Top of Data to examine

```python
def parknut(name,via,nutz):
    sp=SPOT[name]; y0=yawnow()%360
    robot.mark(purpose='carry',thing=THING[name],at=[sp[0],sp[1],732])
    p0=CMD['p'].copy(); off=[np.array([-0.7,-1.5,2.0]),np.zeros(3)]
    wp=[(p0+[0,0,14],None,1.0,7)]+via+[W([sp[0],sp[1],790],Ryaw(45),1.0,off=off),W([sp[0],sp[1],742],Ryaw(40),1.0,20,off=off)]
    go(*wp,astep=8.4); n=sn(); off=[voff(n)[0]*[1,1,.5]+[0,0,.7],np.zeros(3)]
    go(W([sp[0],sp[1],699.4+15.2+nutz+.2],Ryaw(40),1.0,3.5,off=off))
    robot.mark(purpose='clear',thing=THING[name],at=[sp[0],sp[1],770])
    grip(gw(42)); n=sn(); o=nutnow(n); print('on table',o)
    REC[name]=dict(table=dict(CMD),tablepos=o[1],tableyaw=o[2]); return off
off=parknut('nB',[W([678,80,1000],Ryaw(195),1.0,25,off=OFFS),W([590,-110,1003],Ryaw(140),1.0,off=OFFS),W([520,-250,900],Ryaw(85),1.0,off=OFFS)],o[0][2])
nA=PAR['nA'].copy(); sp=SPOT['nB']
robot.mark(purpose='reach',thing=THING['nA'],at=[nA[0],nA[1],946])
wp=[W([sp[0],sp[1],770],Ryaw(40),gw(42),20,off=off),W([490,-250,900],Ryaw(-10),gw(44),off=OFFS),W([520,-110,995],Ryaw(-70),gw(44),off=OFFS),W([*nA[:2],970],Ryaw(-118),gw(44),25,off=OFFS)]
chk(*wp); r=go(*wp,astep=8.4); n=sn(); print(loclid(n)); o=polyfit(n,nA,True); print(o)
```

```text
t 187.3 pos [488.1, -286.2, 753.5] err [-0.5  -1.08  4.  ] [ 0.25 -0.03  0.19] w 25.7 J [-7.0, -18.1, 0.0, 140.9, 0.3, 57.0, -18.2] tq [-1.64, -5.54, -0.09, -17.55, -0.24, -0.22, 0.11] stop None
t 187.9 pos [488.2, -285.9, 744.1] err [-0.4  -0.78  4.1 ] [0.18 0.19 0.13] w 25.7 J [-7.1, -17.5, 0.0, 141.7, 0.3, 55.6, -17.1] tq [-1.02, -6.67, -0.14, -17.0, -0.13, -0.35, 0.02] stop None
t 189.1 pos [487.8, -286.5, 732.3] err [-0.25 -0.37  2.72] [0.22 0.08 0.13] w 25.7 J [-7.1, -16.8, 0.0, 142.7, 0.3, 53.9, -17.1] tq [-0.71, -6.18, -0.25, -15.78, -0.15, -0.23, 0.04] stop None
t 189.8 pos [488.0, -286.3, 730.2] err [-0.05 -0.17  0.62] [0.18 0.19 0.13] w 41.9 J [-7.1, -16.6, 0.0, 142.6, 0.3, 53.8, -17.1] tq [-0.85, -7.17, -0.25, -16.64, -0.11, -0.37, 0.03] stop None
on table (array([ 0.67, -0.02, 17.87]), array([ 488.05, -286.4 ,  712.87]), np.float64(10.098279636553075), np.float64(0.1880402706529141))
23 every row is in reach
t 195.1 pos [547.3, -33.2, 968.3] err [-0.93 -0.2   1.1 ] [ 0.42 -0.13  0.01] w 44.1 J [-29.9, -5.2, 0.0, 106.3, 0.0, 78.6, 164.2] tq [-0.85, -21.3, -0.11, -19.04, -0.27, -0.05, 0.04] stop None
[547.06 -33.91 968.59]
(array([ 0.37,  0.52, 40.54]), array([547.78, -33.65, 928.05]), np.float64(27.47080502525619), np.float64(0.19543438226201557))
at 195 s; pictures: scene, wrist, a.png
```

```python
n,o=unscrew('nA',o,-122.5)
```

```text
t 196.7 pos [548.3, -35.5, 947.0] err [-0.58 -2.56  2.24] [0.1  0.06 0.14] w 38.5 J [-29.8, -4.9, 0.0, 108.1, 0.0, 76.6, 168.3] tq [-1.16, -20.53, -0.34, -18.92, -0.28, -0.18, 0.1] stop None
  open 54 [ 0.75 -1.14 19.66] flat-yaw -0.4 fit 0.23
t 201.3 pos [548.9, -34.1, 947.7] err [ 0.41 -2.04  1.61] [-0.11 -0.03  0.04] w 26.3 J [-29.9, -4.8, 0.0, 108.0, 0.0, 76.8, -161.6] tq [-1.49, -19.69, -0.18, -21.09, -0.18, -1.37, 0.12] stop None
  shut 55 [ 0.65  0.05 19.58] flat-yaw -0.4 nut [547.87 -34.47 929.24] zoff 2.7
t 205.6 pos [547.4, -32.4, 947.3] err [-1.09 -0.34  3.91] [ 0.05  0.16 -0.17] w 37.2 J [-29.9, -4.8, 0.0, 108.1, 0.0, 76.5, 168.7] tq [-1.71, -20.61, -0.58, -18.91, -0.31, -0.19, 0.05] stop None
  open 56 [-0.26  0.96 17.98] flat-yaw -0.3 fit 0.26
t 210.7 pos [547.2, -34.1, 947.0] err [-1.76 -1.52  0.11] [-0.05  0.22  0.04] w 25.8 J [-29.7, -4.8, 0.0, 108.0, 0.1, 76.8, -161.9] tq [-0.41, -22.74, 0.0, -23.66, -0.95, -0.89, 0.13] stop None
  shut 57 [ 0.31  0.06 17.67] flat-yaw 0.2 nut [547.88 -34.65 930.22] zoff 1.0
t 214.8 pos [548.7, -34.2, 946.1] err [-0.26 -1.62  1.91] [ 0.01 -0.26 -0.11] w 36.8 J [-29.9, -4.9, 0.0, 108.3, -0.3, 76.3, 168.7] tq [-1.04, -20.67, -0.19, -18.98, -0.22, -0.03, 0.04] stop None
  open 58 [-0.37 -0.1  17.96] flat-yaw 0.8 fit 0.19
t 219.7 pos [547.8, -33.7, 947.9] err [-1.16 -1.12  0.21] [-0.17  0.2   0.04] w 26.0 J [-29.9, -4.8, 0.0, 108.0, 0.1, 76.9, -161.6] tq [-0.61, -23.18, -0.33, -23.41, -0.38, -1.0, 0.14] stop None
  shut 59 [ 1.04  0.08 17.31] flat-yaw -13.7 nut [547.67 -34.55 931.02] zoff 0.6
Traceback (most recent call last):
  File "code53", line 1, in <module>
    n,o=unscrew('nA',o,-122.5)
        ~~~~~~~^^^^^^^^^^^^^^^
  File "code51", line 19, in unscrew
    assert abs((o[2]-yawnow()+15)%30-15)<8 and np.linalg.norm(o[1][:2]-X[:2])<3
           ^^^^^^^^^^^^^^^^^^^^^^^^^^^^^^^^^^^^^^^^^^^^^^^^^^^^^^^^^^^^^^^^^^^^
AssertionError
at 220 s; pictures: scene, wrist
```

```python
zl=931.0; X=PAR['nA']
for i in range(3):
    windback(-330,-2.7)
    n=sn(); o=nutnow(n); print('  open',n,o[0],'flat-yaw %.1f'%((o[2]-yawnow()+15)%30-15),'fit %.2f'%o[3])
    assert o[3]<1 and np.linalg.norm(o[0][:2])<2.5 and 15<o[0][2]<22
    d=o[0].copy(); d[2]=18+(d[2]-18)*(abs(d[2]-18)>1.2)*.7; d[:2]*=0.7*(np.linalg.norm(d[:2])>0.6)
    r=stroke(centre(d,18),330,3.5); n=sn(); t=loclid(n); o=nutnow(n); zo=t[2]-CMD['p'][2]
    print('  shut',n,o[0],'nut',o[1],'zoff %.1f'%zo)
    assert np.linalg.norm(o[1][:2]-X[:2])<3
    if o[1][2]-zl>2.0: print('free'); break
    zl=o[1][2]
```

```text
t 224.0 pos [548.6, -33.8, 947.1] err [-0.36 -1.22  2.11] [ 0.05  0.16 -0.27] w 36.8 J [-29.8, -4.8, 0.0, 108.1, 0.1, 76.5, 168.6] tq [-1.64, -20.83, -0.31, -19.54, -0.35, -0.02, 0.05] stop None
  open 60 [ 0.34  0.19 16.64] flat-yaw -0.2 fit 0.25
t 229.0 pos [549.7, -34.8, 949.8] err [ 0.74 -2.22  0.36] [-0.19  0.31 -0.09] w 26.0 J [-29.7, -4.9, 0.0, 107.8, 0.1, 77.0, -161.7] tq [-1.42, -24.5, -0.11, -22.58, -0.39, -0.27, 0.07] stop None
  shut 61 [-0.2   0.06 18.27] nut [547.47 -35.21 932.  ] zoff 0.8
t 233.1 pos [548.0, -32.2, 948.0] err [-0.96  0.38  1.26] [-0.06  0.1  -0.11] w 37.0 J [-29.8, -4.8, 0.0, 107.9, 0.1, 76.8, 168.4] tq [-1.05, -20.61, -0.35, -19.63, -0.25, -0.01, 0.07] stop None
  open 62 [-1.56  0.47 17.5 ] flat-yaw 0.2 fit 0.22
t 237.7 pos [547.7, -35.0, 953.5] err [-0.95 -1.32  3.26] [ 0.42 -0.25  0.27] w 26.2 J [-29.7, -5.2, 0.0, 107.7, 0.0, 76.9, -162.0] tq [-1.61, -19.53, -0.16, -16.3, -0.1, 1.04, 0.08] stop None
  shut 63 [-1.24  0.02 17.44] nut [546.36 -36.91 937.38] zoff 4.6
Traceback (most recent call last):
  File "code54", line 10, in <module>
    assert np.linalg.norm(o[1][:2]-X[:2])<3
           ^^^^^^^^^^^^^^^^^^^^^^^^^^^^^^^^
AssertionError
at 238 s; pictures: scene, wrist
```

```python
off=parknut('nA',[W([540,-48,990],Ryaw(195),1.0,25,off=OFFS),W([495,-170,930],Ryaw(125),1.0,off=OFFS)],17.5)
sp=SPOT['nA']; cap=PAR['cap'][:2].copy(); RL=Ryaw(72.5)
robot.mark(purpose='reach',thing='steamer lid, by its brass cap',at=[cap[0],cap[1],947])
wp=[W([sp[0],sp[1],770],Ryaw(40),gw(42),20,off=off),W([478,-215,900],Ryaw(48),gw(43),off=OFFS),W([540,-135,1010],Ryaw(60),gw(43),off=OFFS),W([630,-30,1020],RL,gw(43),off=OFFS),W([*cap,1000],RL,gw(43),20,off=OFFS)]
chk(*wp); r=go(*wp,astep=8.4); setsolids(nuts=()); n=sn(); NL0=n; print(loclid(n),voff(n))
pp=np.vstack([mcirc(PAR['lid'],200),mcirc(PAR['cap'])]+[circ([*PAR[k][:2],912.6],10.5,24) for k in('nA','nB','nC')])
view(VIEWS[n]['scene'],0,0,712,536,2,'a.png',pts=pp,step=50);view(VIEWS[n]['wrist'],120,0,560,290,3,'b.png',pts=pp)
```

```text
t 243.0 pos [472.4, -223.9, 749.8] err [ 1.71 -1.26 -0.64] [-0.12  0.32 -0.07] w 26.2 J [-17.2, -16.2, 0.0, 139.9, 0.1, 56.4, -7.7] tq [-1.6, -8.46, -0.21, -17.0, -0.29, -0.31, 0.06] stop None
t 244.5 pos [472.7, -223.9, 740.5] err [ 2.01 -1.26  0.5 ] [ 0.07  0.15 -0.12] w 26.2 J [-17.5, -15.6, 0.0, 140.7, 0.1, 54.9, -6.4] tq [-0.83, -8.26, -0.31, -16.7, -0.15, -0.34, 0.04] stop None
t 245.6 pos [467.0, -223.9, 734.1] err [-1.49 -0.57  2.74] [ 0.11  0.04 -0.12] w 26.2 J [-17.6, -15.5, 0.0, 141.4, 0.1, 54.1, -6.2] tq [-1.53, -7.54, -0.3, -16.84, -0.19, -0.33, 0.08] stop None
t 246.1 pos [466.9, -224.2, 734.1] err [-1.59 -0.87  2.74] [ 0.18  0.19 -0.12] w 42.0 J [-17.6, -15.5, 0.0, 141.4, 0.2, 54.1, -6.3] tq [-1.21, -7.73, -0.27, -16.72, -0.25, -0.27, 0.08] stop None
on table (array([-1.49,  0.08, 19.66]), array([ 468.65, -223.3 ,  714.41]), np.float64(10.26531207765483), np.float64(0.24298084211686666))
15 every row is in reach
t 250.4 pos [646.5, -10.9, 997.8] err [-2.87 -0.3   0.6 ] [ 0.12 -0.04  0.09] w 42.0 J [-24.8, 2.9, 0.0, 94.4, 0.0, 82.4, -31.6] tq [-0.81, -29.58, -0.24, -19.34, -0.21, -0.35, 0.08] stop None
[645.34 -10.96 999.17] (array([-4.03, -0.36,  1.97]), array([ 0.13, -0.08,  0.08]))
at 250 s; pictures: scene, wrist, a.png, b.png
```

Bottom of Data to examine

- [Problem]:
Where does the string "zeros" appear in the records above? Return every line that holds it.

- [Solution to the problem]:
    p0=CMD['p'].copy(); off=[np.array([-0.7,-1.5,2.0]),np.zeros(3)]
    go(*wp,astep=8.4); n=sn(); off=[voff(n)[0]*[1,1,.5]+[0,0,.7],np.zeros(3)]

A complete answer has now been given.